A woman (1), bone-tired, steps in at the top floor. She presses a button to go down to the ground floor. The doors shut.

She initially stares at the floor, then a thought makes her raise her glance. She sees herself out of the corner of her eye, and notices that she is surrounded on all sides by her own image, but is never able to fully observe herself, for the moment she turns her head, part of her image is obscured. She considers this, until a voice (0.999999) is heard.

0.999999…(O.S.)     You look tired.

The woman looks around, startled.

1                   Hello?

0.999999…(O.S.)     Hello.

The woman looks up to the ceiling.

1                   I didn’t call for help.

0.999999…(O.S.)     No.

1                   I can’t… Where you are speaking from?

0.999999… (O.S.)     Here. (it echoes, almost to infinity)

1                   Sorry? I…

                    Who’s speaking?

0.999999…(O.S.)     You’re speaking.

The woman rubs her head slowly.

0.999999…(O.S.)     Take the medication.

1                   What?

0.999999…(O.S.)     In your bag. The pills the doctor gave you with the bottle of water. He gave you the medicine directly – and the bottle of water – because he was concerned that your pain is unbearable, and he’s right, your pain is unbearable. He’s not supposed to do that, you know, give you the medicine directly.

1                   I know. He’s a kind man. How do you know?

0.999999…(O.S.)     I know.

1                   I don’t understand. Are you building security? Were you watching me?

0.999999…(O.S.)     Number one, no. Number two, yes. Always. Take your medication.
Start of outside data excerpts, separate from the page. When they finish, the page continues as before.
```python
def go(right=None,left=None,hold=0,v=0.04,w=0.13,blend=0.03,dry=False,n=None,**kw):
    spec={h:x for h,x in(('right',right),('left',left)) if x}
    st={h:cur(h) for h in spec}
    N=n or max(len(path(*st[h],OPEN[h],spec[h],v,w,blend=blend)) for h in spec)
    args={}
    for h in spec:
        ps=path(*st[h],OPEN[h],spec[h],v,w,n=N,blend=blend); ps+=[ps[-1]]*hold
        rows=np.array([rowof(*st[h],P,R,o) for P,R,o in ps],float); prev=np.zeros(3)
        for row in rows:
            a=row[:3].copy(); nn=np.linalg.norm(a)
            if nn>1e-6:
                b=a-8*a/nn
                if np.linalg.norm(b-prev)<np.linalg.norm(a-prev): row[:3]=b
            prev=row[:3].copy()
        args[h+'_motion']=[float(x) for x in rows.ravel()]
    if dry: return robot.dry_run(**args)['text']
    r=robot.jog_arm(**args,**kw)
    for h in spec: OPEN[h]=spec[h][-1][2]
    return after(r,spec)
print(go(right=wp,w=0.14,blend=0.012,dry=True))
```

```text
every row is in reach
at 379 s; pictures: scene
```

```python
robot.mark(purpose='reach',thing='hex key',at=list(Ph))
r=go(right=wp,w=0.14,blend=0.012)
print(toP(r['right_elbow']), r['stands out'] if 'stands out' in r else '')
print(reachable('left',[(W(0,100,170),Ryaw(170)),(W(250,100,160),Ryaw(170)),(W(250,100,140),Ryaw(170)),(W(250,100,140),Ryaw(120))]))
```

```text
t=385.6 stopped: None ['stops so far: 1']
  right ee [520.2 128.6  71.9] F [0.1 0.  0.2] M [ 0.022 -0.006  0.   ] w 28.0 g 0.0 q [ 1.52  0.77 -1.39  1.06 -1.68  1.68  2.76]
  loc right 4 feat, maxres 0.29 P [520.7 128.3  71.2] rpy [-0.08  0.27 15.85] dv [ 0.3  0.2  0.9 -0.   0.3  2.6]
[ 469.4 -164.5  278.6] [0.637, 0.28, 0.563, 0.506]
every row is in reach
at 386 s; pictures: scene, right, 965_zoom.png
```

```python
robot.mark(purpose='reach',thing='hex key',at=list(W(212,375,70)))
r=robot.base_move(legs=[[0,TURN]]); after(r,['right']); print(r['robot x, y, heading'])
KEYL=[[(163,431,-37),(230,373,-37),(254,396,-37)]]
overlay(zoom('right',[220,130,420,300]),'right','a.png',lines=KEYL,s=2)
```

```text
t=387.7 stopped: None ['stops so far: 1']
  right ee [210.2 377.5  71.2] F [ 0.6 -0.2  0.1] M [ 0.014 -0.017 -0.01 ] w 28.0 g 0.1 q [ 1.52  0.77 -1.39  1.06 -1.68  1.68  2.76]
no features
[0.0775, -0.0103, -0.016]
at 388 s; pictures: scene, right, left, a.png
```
1                   It dulls my senses. I’m supposed to be looking after Grace’s children this afternoon. My daughter —

0.999999…(O.S.)     Grace will understand.

1                   You know Grace?

0.999999…(O.S.)     Grace will understand.

1                   How do you know Grace?

0.999999…(O.S.)     Grace would prefer it if you were up front with her. Grace doesn’t want to cause you stress, or make you tired, but she doesn’t know —

1                   —How do you know Grace?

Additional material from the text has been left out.